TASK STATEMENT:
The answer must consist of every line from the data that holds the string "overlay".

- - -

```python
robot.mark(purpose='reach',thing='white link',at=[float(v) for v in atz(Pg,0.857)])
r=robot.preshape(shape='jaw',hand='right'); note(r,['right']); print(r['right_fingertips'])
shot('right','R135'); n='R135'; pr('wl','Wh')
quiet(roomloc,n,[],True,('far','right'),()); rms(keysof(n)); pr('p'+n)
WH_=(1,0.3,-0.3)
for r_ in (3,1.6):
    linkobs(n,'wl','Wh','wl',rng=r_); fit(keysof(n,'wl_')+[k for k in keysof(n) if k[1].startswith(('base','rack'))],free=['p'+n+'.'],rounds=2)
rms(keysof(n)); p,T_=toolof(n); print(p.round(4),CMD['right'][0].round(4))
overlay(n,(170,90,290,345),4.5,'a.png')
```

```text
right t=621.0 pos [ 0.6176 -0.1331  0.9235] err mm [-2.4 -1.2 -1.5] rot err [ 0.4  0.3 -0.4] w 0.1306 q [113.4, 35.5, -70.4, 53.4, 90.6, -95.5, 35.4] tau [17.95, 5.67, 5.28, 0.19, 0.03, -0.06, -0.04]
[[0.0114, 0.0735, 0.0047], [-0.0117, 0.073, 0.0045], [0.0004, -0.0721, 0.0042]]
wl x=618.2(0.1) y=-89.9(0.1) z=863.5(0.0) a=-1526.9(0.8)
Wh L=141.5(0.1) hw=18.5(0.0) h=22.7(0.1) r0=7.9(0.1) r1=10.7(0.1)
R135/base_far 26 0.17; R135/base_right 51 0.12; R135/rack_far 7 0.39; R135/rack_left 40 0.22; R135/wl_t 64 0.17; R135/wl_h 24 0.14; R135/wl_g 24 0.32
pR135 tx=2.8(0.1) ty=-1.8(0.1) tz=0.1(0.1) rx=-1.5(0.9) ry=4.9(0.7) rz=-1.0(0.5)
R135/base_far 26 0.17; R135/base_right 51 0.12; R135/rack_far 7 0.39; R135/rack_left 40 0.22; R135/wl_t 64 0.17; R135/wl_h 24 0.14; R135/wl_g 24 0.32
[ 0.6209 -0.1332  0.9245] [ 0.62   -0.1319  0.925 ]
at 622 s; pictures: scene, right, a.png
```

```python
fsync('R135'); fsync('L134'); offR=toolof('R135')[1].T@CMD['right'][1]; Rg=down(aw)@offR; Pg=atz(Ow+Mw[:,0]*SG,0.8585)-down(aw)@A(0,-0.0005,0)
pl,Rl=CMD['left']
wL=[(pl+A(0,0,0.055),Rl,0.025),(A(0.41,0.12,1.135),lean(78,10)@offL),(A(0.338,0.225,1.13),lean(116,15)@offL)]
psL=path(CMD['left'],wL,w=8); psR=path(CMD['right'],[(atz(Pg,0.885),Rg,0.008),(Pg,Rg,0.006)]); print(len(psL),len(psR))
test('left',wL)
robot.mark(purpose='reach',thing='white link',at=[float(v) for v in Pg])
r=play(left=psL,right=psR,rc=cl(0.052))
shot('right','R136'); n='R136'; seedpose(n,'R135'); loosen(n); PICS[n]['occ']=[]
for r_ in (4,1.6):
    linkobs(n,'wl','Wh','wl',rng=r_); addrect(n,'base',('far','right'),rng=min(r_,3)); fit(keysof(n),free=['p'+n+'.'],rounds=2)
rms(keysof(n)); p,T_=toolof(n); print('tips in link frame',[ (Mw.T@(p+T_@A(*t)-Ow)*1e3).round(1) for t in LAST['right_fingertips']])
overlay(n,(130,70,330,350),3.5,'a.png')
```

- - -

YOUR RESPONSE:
overlay(n,(170,90,290,345),4.5,'a.png')
overlay(n,(130,70,330,350),3.5,'a.png')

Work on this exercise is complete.